/ 4 September 2004

ID, DA clash at media briefing

A media briefing called by the Independent Democrats (ID) to welcome eight new councillors into its ranks in Durban on Friday turned into a public spat with members of the Democratic Alliance (DA).

ID Leader Patricia de Lille lost her temper when DA member and university student Andre Kornuth repeatedly questioned her about her party’s policies.

At first Kornuth identified himself as a journalist, then as a local government student until Lane Greyling, an ID MP, told De Lille he remembered Kornuth from the DA’s election campaigns earlier this year.

De Lille confronted Kornuth by saying he ”smells like the DA. They come in different guises (in all our meetings) and ask the same questions.”

Both she and the ID’s secretary-general Avril Harding said it was ”our press conference and you can’t tell us what to do”.

Kornuth was told to ”get out” and then another DA councillor present asked if all DA members were supposed to go and why De Lille was on the defensive if she could answer their questions.

”I am not on the defensive, just straight,” she said.

He then asked her she if she was afraid at which she retorted: ”I am afraid of no one.”

De Lille called the DA ”stalkers” and claimed that they were at all her party’s meetings and were often confrontational.

”Their methods of spying are just like the old days of apartheid.”

De Lille told the gathering the DA was welcome at her meetings but that they did not have to ”sneak in and pretend,” they just had identify themselves as members of that party.

”I am so proud to be a member of the ID, are they not proud of their party?” Harding asked.

The fight then moved outside where Harding and Gareth Morgan, a DA MP, had a fight about ”protest politics”.

De Lille then phoned the DA’s provincial leader Mike Ellis to report the matter.

The ID was also upset that DA pamphlets had been placed in the windscreens of cars parked outside the meeting.

Mike Ellis said that hundreds of councillors around the country constantly received SMS invitations to ID meetings and that ”no politician can send as many invites to as many opposition leaders as De Lille has and then get upset if they arrive.”

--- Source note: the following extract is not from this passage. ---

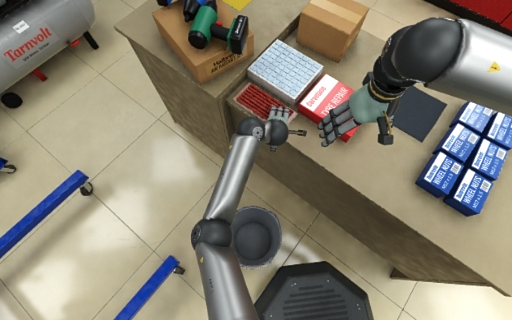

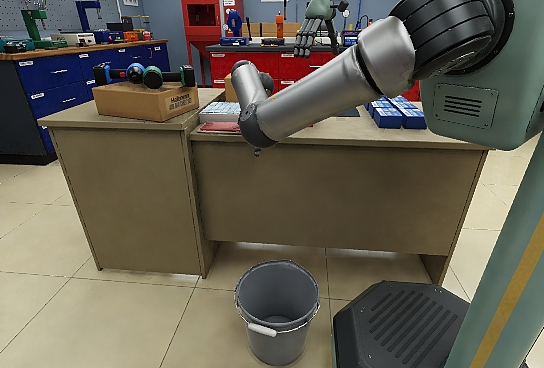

He said he would only respond to the ID’s complaints if he received a formal letter of complaint and that he believed the issue was a ”storm in a tea cup”.

The entire spat drew attention away from the ID’s statement that three councillors from the Inkatha Freedom Party, three from the DA and two from the New National Party had joined the party in KwaZulu-Natal

De Lille said she was to meet a further five councillors in the province on Friday who wanted to ask her some questions before crossing over.

The ID said they were the fastest growing party in the country and had tripled their membership in the past eight months.

The ID said 31 councillors had already crossed over to their party and that most of them were from the NNP.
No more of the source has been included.